Destaque para as muito fracas votações do actual presidente e apontado candidato laranja Carlos Carrão, assim como para os seus companheiros António Cupertino,  José Delgado e a actual vereadora Rosário Simões, que venceu a anterior votação PSD, com 142 votos. Sinal de que desta vez a sua claque se absteve. Porque não estará interessada em integrar a futura lista?
Os 51% conseguidos por Pedro Marques merecem um comentário mais alargado. Ensina a experiência que conseguir congregar mais de metade dos votos, como é o caso, numa sondagem electrónica multipartidária, configura uma votação tipo norte-coreano. Repare-se: Na sondagem só com a sua formação, o ex-presidente e agora vereador alcançou 345 votos = 47%, contra apenas 254 desta vez, mas = a 51%.

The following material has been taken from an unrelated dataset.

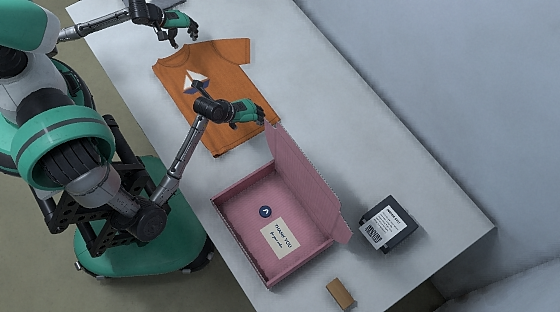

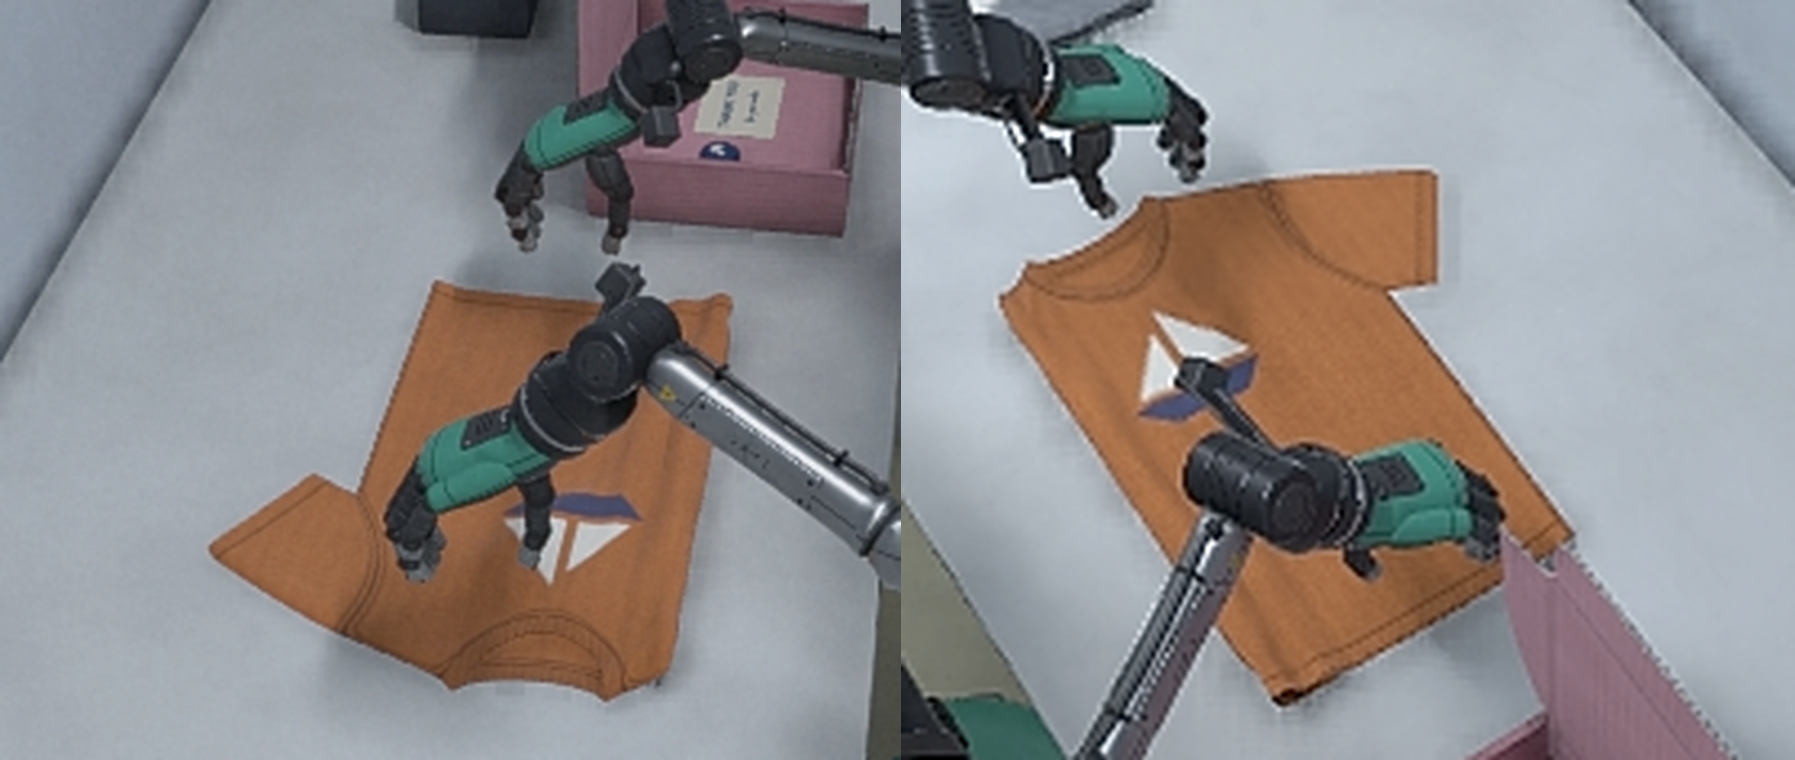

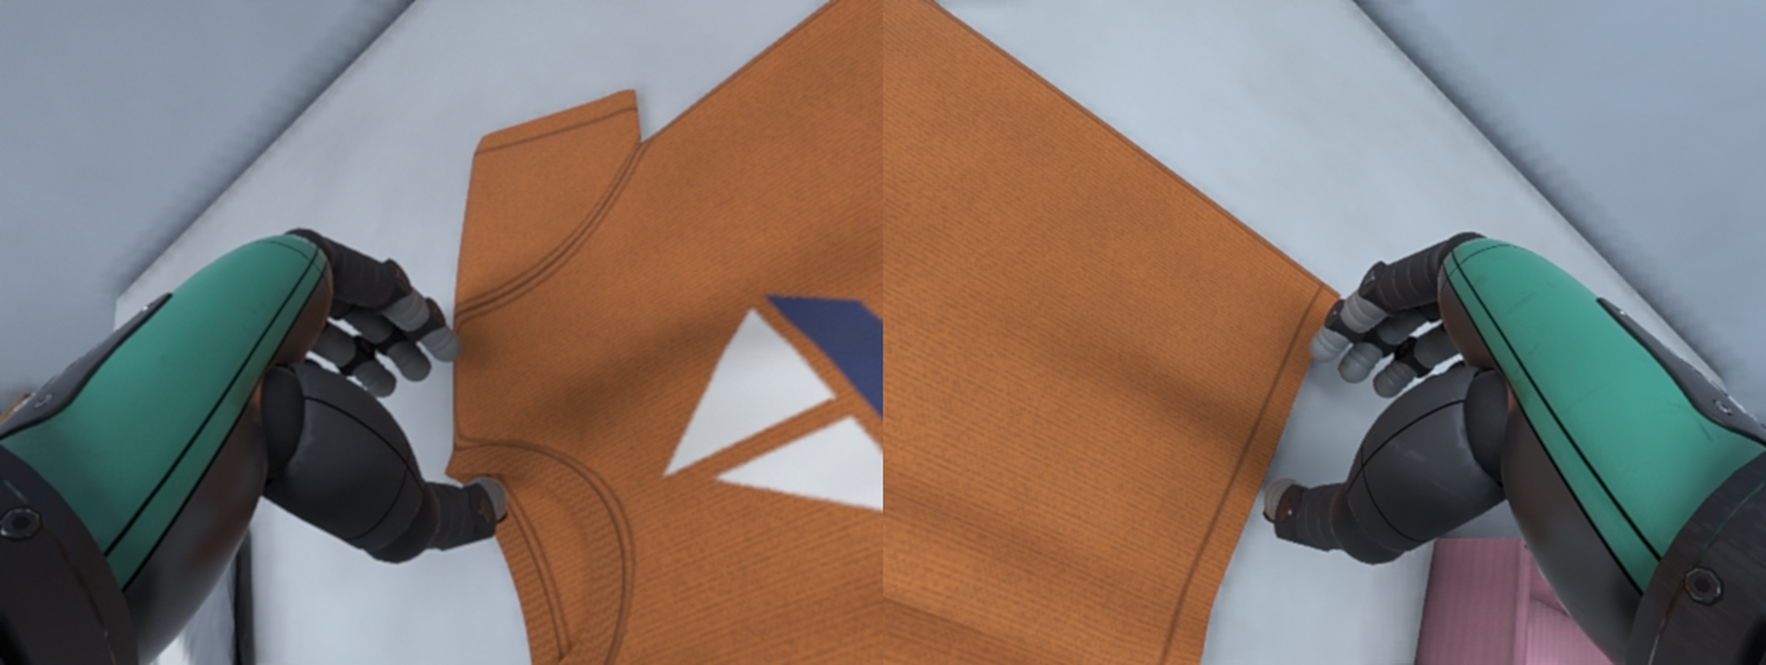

Sucede que recolher 47% numa consulta por assim dizer "interna", pode considerar-se absolutamente normal. Já os 51% conseguidos contra todos os outros potenciais adversários futuros são de quem tende a tomar os seus sonhos pela realidade. Na verdade, em situações reais, o cabeça de lista Pedro Marques conseguiu sucessivamente 37,96, em 1989, 50,96 em 1993, como independente pelo PS; 21,5% em 2005 e 19,99, em 2009, já pelos IpT. Muito longe portanto dos citados e almejados 51%.
Que se passou então nesta sondagem? Apenas a habitual esperteza saloia, sob a forma de "habilidades", partindo do princípio que todos os outros são incapazes de ver uma locomotiva a dez metros. Com ou sem conhecimento e/ou consentimento do candidato, pelo menos um "habilidoso" entreteve-se a metralhar votos em Pedro Marques, conforme se pode constatar nos quadros 1 e 2. Nove votos no mesmo nome em apenas 12 minutos, é obra. Não haja dúvida. Mas os administradores do blogue, embora "nódoas" em informática, também não andam sempre a dormir, nem são propriamente idiotas chapados. Aqui fica o aviso para futuras oportunidades. Com votos de Bom ano Novo!